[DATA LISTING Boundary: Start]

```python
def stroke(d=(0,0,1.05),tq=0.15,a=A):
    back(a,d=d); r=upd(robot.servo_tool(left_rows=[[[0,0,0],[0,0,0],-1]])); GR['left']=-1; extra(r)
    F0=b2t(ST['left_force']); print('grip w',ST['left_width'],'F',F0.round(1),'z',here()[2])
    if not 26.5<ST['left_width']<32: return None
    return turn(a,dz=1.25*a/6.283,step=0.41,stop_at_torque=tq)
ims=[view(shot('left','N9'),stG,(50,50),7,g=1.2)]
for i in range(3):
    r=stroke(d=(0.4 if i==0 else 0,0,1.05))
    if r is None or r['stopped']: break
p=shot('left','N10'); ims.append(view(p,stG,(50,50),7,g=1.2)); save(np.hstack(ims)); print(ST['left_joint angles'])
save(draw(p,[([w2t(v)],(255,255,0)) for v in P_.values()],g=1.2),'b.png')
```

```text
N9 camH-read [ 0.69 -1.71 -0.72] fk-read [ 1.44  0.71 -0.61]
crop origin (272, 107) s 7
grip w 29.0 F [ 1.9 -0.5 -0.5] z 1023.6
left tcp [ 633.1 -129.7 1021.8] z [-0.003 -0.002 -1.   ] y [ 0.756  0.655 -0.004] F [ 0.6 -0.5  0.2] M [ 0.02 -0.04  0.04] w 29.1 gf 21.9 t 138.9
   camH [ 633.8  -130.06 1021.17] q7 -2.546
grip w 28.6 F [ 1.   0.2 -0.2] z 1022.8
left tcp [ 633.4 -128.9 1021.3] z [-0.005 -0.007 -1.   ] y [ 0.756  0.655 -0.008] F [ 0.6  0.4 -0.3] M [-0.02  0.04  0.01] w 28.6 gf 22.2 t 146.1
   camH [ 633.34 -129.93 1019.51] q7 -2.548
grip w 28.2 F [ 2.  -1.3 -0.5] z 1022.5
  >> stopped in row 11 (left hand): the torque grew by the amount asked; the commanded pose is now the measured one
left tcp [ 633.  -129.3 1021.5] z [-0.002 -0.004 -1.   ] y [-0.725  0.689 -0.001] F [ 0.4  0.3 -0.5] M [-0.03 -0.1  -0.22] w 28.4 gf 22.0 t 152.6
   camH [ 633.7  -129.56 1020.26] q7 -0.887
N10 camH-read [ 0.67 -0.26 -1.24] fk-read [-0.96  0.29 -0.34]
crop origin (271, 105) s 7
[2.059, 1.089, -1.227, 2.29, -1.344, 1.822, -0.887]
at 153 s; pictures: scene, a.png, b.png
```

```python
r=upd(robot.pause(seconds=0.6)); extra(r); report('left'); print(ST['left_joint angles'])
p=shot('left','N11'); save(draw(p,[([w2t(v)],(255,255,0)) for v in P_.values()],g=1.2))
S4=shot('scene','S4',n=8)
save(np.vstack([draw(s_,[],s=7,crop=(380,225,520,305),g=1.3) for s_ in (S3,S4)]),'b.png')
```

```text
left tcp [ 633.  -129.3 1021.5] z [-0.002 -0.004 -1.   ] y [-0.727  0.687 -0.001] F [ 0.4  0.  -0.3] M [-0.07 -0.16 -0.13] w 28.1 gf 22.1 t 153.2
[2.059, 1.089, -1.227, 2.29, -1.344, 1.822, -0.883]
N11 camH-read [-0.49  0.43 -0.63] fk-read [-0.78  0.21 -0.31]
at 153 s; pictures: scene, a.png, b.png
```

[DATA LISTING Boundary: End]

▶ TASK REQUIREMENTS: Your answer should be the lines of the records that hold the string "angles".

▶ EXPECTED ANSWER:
p=shot('left','N10'); ims.append(view(p,stG,(50,50),7,g=1.2)); save(np.hstack(ims)); print(ST['left_joint angles'])
r=upd(robot.pause(seconds=0.6)); extra(r); report('left'); print(ST['left_joint angles'])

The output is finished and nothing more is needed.